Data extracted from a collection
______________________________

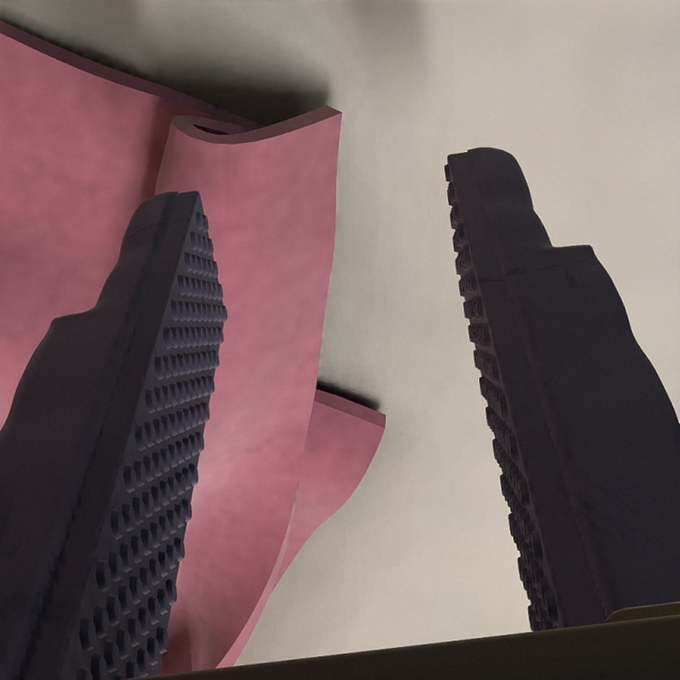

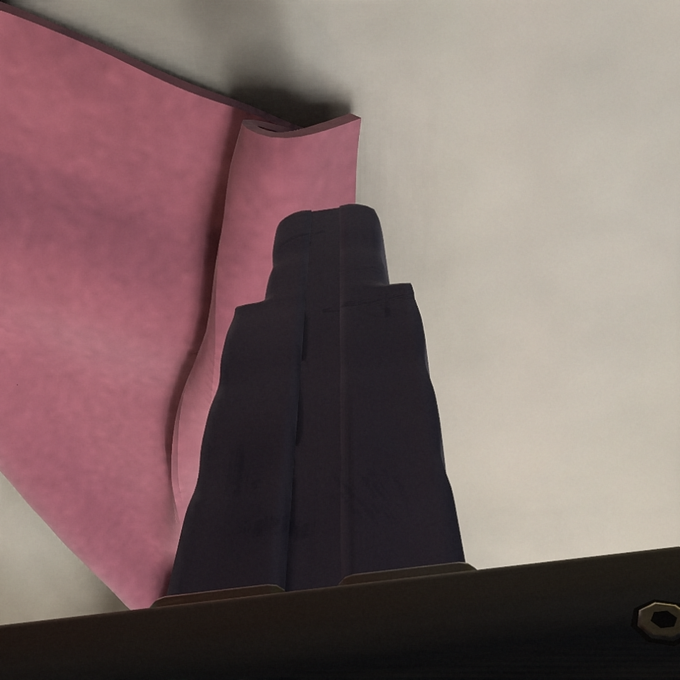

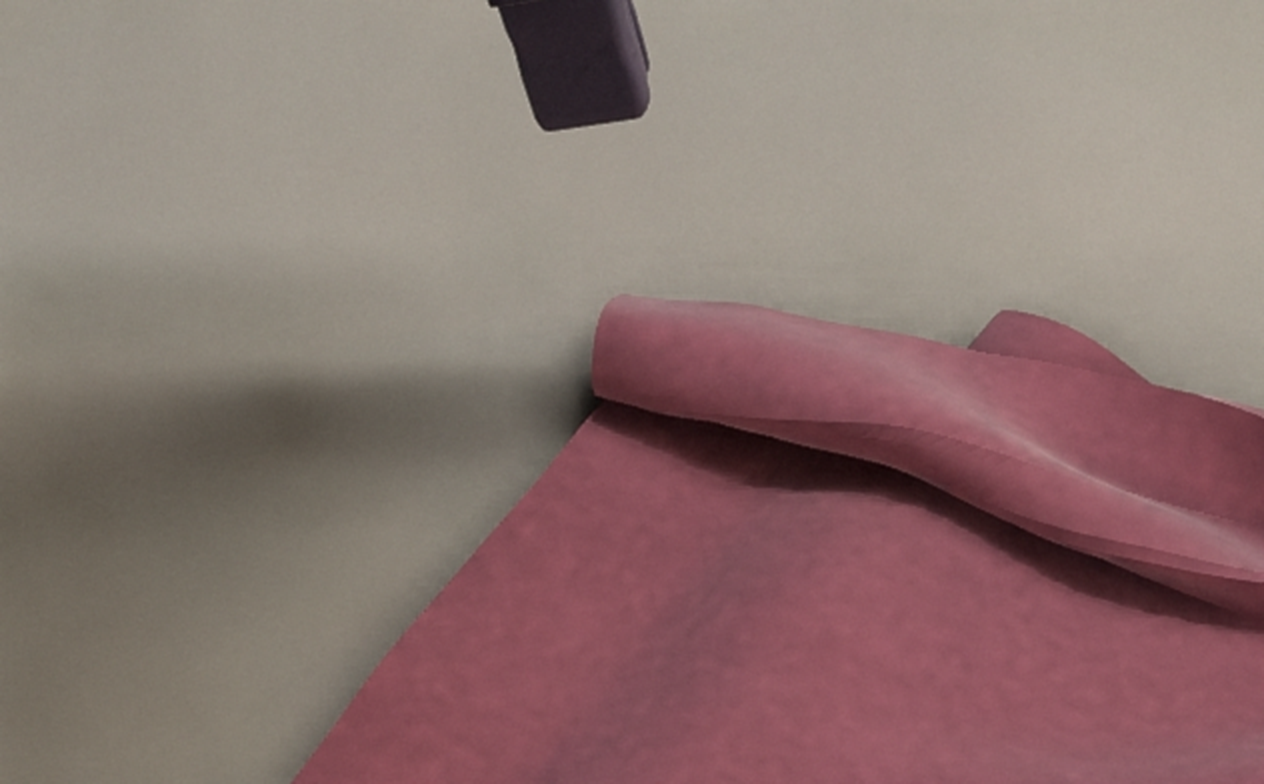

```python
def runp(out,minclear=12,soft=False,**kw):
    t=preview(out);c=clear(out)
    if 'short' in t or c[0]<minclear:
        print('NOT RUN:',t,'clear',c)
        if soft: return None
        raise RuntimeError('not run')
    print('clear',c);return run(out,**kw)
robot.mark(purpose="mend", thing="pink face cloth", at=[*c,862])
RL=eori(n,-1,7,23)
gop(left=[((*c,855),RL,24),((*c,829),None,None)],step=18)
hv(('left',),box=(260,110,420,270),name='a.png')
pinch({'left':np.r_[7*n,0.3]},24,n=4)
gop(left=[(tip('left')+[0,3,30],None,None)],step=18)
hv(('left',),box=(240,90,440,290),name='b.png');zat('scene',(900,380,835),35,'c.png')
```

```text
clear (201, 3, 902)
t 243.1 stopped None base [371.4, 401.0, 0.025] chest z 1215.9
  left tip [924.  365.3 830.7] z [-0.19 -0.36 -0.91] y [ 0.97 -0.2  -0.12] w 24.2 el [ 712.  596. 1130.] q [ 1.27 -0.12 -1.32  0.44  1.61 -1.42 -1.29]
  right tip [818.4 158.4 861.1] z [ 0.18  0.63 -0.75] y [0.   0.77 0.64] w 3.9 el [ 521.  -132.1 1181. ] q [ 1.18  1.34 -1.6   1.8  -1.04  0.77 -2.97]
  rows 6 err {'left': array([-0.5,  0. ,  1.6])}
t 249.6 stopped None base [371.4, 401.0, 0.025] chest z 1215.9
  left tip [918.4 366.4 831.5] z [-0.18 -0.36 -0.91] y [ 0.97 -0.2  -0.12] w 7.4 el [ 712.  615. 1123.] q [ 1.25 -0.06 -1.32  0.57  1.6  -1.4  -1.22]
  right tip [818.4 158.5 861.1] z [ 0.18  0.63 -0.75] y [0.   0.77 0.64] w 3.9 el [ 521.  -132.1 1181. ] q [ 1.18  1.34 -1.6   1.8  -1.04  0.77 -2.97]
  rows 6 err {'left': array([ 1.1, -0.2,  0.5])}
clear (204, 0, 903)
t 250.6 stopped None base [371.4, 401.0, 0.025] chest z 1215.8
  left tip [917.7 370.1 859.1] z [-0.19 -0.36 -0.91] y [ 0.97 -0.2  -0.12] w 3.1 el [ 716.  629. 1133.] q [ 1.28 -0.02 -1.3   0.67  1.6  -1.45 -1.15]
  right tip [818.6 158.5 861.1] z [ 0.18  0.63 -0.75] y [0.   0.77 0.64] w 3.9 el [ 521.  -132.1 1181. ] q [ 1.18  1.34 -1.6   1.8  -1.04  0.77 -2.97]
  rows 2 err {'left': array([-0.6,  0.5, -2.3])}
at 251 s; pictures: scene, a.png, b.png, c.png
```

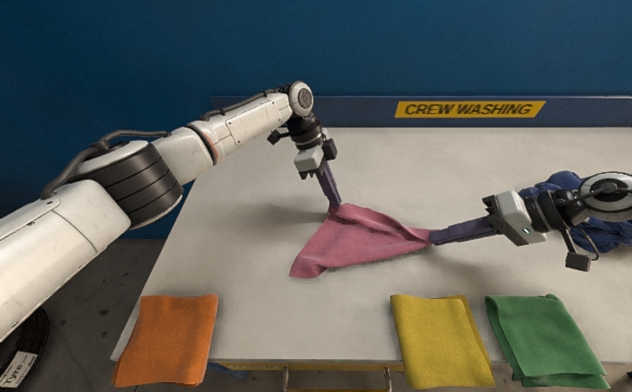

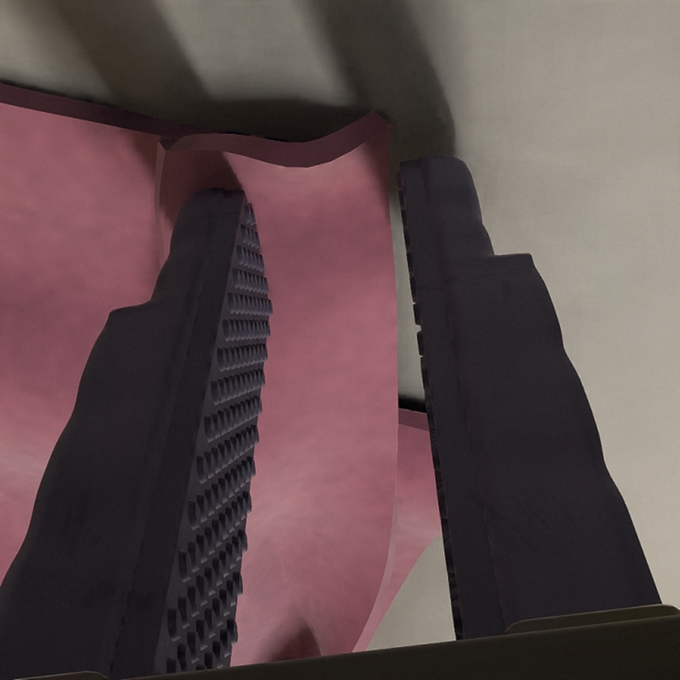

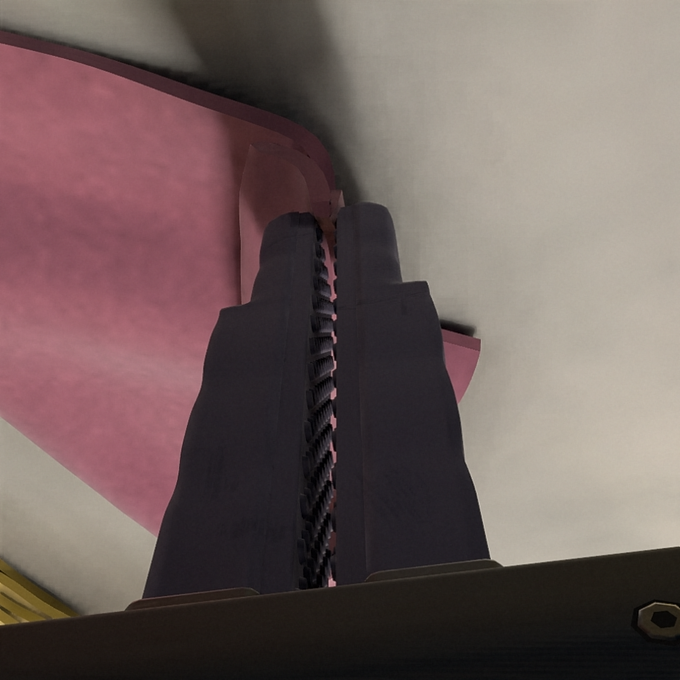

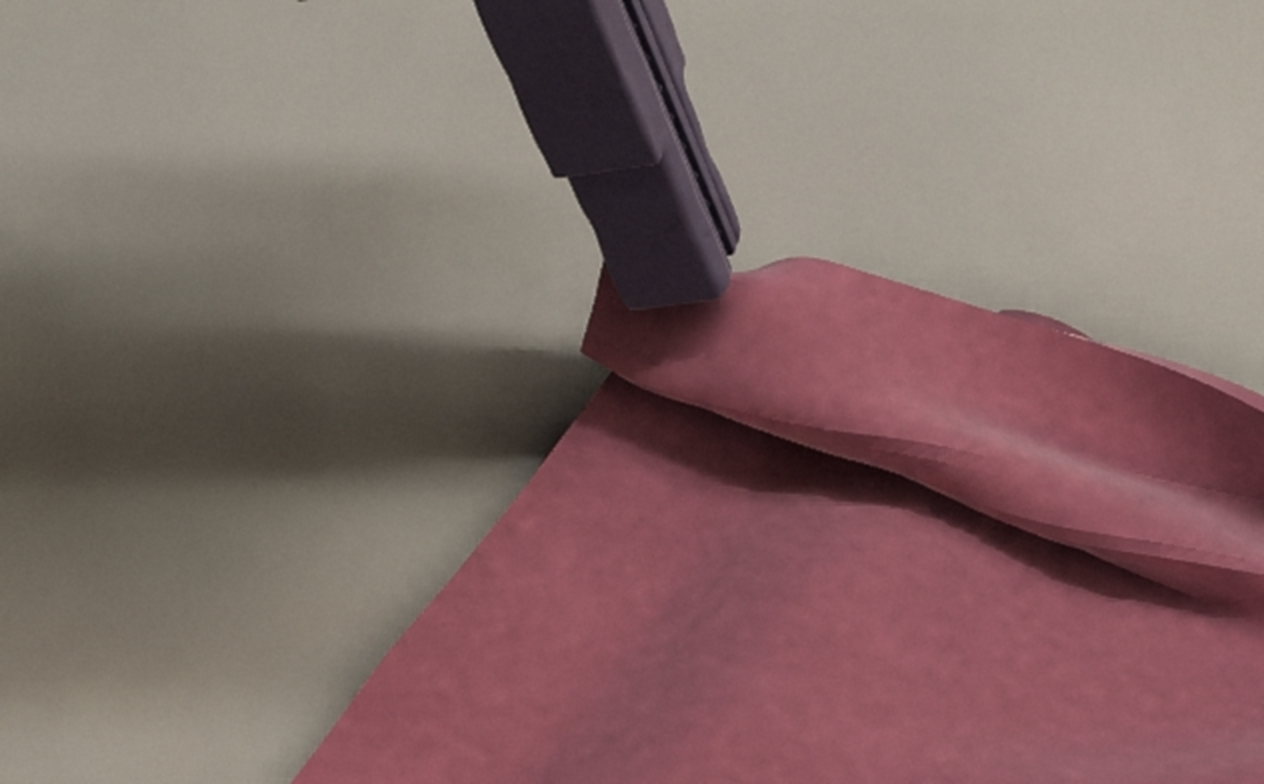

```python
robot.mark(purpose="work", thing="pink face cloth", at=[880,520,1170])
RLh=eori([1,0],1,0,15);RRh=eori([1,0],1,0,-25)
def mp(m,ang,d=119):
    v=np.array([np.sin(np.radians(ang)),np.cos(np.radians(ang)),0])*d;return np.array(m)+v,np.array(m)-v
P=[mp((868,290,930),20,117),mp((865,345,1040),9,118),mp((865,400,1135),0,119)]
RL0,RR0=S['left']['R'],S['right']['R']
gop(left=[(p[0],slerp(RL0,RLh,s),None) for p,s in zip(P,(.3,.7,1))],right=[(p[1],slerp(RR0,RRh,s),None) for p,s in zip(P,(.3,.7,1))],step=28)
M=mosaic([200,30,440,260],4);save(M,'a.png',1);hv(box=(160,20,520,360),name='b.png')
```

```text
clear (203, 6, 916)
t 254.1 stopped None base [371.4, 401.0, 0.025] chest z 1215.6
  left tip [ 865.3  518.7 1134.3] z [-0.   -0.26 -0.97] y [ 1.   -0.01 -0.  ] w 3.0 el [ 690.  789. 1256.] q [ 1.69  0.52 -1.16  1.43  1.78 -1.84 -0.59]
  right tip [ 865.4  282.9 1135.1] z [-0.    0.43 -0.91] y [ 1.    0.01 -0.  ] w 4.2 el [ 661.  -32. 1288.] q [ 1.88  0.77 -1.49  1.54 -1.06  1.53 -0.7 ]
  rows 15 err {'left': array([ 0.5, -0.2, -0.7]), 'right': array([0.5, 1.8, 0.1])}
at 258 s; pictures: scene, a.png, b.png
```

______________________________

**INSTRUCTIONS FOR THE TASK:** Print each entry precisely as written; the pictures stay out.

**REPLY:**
```python
def runp(out,minclear=12,soft=False,**kw):
    t=preview(out);c=clear(out)
    if 'short' in t or c[0]<minclear:
        print('NOT RUN:',t,'clear',c)
        if soft: return None
        raise RuntimeError('not run')
    print('clear',c);return run(out,**kw)
robot.mark(purpose="mend", thing="pink face cloth", at=[*c,862])
RL=eori(n,-1,7,23)
gop(left=[((*c,855),RL,24),((*c,829),None,None)],step=18)
hv(('left',),box=(260,110,420,270),name='a.png')
pinch({'left':np.r_[7*n,0.3]},24,n=4)
gop(left=[(tip('left')+[0,3,30],None,None)],step=18)
hv(('left',),box=(240,90,440,290),name='b.png');zat('scene',(900,380,835),35,'c.png')
```

```text
clear (201, 3, 902)
t 243.1 stopped None base [371.4, 401.0, 0.025] chest z 1215.9
  left tip [924.  365.3 830.7] z [-0.19 -0.36 -0.91] y [ 0.97 -0.2  -0.12] w 24.2 el [ 712.  596. 1130.] q [ 1.27 -0.12 -1.32  0.44  1.61 -1.42 -1.29]
  right tip [818.4 158.4 861.1] z [ 0.18  0.63 -0.75] y [0.   0.77 0.64] w 3.9 el [ 521.  -132.1 1181. ] q [ 1.18  1.34 -1.6   1.8  -1.04  0.77 -2.97]
  rows 6 err {'left': array([-0.5,  0. ,  1.6])}
t 249.6 stopped None base [371.4, 401.0, 0.025] chest z 1215.9
  left tip [918.4 366.4 831.5] z [-0.18 -0.36 -0.91] y [ 0.97 -0.2  -0.12] w 7.4 el [ 712.  615. 1123.] q [ 1.25 -0.06 -1.32  0.57  1.6  -1.4  -1.22]
  right tip [818.4 158.5 861.1] z [ 0.18  0.63 -0.75] y [0.   0.77 0.64] w 3.9 el [ 521.  -132.1 1181. ] q [ 1.18  1.34 -1.6   1.8  -1.04  0.77 -2.97]
  rows 6 err {'left': array([ 1.1, -0.2,  0.5])}
clear (204, 0, 903)
t 250.6 stopped None base [371.4, 401.0, 0.025] chest z 1215.8
  left tip [917.7 370.1 859.1] z [-0.19 -0.36 -0.91] y [ 0.97 -0.2  -0.12] w 3.1 el [ 716.  629. 1133.] q [ 1.28 -0.02 -1.3   0.67  1.6  -1.45 -1.15]
  right tip [818.6 158.5 861.1] z [ 0.18  0.63 -0.75] y [0.   0.77 0.64] w 3.9 el [ 521.  -132.1 1181. ] q [ 1.18  1.34 -1.6   1.8  -1.04  0.77 -2.97]
  rows 2 err {'left': array([-0.6,  0.5, -2.3])}
at 251 s; pictures: scene, a.png, b.png, c.png
```





```python
robot.mark(purpose="work", thing="pink face cloth", at=[880,520,1170])
RLh=eori([1,0],1,0,15);RRh=eori([1,0],1,0,-25)
def mp(m,ang,d=119):
    v=np.array([np.sin(np.radians(ang)),np.cos(np.radians(ang)),0])*d;return np.array(m)+v,np.array(m)-v
P=[mp((868,290,930),20,117),mp((865,345,1040),9,118),mp((865,400,1135),0,119)]
RL0,RR0=S['left']['R'],S['right']['R']
gop(left=[(p[0],slerp(RL0,RLh,s),None) for p,s in zip(P,(.3,.7,1))],right=[(p[1],slerp(RR0,RRh,s),None) for p,s in zip(P,(.3,.7,1))],step=28)
M=mosaic([200,30,440,260],4);save(M,'a.png',1);hv(box=(160,20,520,360),name='b.png')
```

```text
clear (203, 6, 916)
t 254.1 stopped None base [371.4, 401.0, 0.025] chest z 1215.6
  left tip [ 865.3  518.7 1134.3] z [-0.   -0.26 -0.97] y [ 1.   -0.01 -0.  ] w 3.0 el [ 690.  789. 1256.] q [ 1.69  0.52 -1.16  1.43  1.78 -1.84 -0.59]
  right tip [ 865.4  282.9 1135.1] z [-0.    0.43 -0.91] y [ 1.    0.01 -0.  ] w 4.2 el [ 661.  -32. 1288.] q [ 1.88  0.77 -1.49  1.54 -1.06  1.53 -0.7 ]
  rows 15 err {'left': array([ 0.5, -0.2, -0.7]), 'right': array([0.5, 1.8, 0.1])}
at 258 s; pictures: scene, a.png, b.png
```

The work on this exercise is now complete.